Green roof and solar photovoltaic (PV) systems are two technologies that could contribute to sustainable building development and reduction of greenhouse gas emissions. When they are combined together on the building roof, it can enhance their functions and effectiveness by cooling and shading effects. This paper explains the major findings of a research to study the benefits of integrating green roof and solar PV systems. The important factors affecting the interactions between the two systems are assessed. The thermal and energy effects are analysed by theoretical models, experiments and field studies. A hypothetical case study to retrofit the roof of an existing building in Hong Kong with such integration is carried out to evaluate the practical design issues. The experimental results showed a positive influence for this integration: green roof surface and soil temperatures are reduced from the shading and higher power output of PV panel is achieved from the cooling. The findings of year-round building energy simulation using EnergyPlus for a low rise commercial building indicated that the energy consumption for air conditioning of the integrated system is slightly lower than the stand-alone system and the PV system on integrated approach generates 8.3% more electricity than the stand-a-lone option.
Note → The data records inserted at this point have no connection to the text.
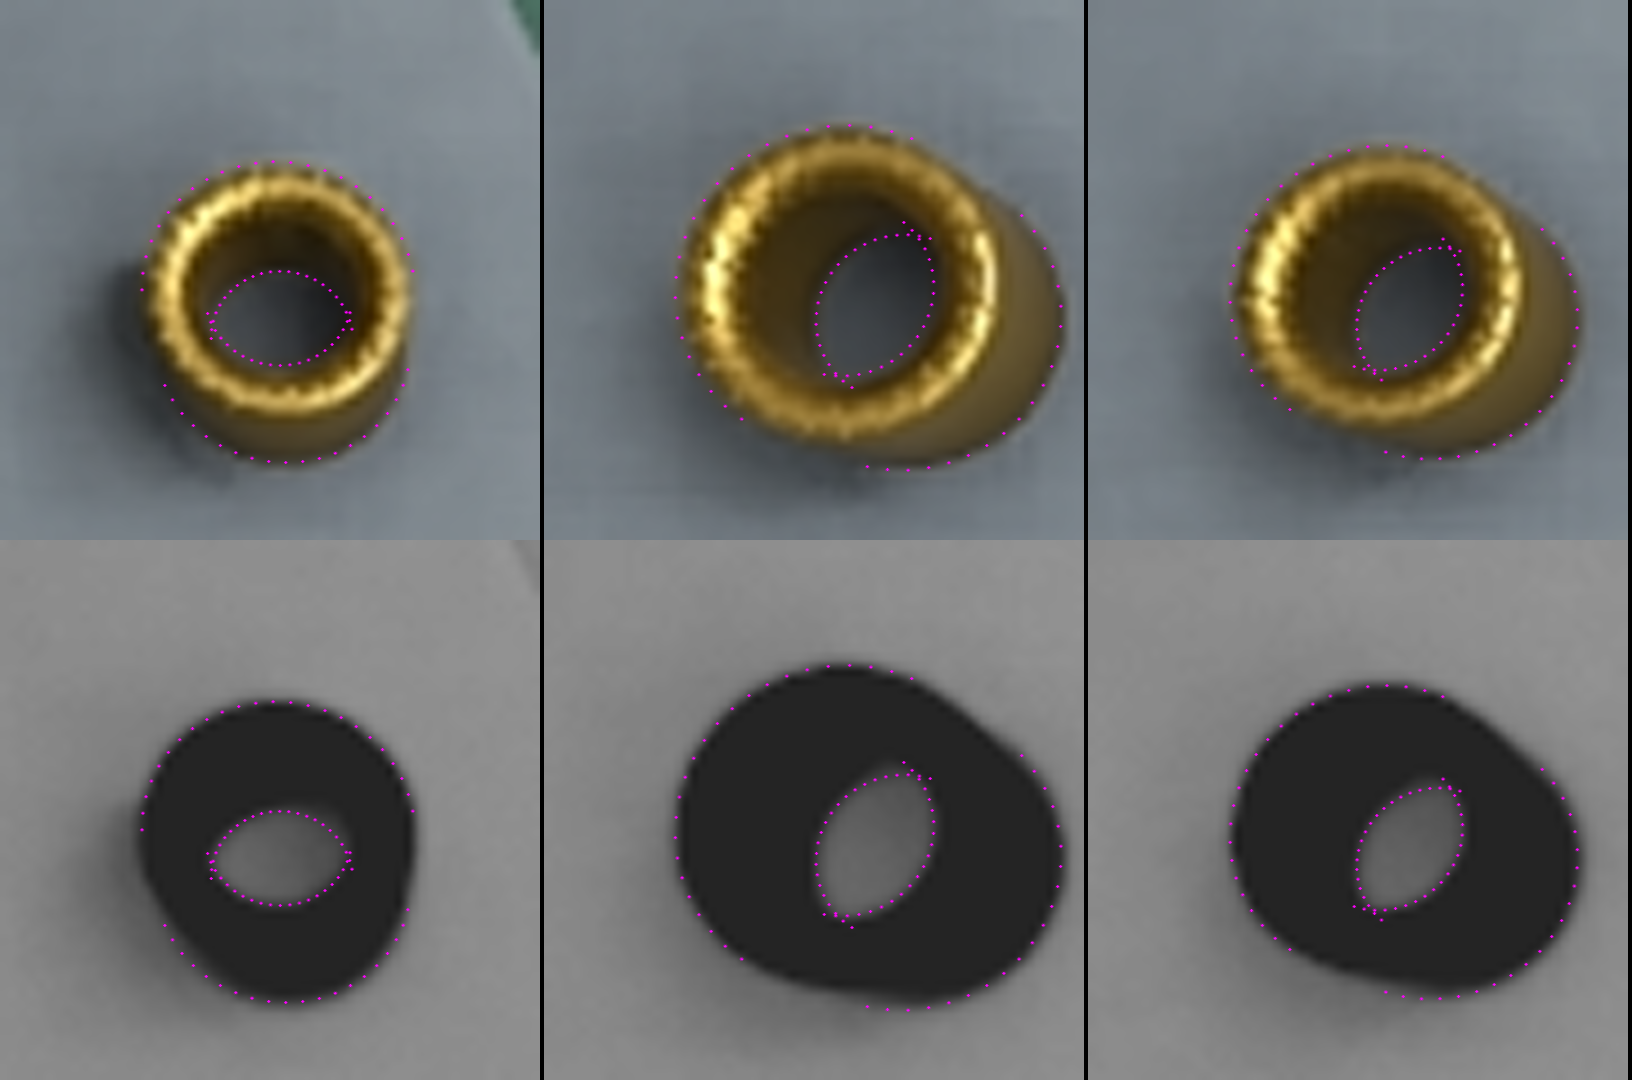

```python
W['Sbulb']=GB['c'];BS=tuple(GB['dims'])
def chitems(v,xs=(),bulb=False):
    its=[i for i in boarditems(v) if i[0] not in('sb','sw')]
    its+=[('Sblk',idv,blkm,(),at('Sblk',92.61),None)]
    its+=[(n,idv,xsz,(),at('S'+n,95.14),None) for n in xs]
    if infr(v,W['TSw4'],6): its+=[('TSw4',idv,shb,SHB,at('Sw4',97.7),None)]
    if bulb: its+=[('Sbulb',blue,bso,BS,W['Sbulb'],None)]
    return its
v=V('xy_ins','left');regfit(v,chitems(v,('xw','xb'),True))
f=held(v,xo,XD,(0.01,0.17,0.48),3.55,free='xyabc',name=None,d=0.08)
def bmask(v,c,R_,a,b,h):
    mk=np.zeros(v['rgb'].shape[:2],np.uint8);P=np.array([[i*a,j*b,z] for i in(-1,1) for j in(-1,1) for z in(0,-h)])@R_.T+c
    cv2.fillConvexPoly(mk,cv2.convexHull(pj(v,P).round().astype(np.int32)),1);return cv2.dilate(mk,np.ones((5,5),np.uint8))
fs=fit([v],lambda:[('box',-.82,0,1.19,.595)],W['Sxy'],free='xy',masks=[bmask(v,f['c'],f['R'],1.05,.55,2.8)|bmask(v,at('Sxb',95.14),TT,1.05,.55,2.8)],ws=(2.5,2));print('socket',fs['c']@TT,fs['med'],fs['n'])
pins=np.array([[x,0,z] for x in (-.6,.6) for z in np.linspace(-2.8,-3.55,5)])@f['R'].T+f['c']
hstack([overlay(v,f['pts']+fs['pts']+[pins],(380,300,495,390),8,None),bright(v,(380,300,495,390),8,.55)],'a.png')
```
The extent of the benefits depends on the system design and how to determine the optimum arrangement for a particular building site.
Zeus Industrial Products
We are all no doubt aware of the main effect of ultraviolet (UV) radiation on ourselves – how many of us have ended up with a red nose after a day out in the sun? Our skin is not the only organic structure to suffer; even polymers will be affected to some degree by exposure to sunlight and ultraviolet radiation. The main problem is that so many parameters affect the level of exposure, and there are several ways of providing resistance to the effects.